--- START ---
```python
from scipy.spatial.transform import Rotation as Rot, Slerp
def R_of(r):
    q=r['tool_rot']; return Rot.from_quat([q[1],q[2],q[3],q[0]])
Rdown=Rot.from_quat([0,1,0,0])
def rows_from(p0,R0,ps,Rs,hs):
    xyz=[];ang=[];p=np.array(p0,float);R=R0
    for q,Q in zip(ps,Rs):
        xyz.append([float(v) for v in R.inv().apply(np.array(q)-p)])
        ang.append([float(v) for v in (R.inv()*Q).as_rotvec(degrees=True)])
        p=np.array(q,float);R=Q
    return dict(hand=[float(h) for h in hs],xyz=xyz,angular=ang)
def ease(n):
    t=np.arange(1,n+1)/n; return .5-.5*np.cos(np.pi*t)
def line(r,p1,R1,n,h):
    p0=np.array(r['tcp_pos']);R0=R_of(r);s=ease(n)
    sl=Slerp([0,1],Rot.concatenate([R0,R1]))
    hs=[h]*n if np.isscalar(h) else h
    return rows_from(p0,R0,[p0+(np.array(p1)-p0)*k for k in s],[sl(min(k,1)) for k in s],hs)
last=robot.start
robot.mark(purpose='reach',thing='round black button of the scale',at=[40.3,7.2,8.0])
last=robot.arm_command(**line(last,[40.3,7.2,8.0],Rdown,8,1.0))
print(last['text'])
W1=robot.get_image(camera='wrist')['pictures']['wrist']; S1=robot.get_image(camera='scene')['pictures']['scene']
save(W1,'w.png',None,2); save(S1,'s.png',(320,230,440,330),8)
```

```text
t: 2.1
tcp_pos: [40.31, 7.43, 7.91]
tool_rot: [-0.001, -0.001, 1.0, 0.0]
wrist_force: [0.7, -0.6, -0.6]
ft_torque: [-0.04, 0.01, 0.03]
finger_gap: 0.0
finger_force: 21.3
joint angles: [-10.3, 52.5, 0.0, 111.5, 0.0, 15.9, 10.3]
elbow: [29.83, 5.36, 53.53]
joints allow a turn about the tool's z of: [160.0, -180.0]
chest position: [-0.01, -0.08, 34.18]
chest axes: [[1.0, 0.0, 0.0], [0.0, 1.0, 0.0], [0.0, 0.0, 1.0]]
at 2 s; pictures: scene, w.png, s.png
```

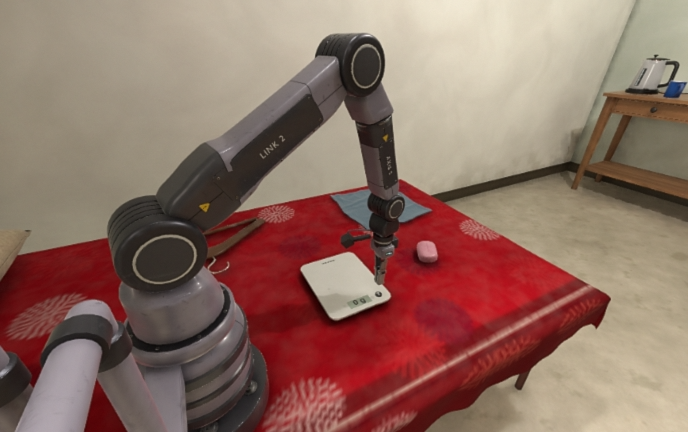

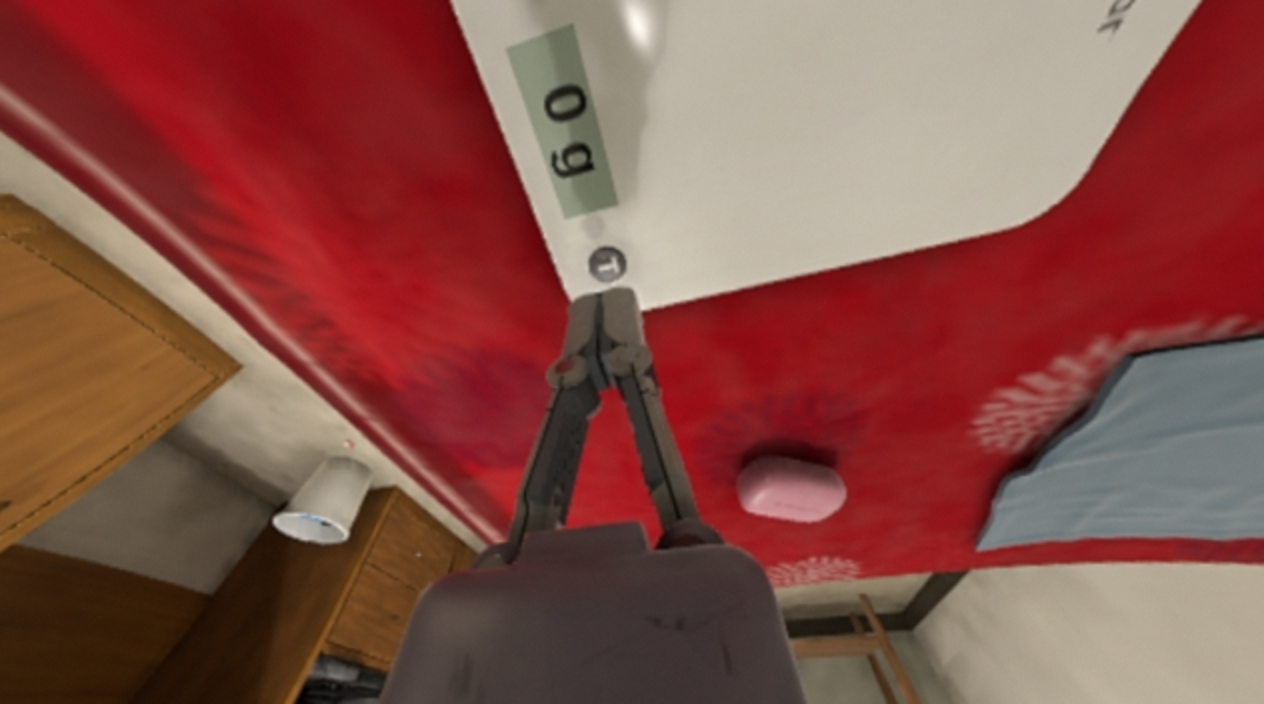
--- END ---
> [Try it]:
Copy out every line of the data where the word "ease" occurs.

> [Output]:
def ease(n):
    p0=np.array(r['tcp_pos']);R0=R_of(r);s=ease(n)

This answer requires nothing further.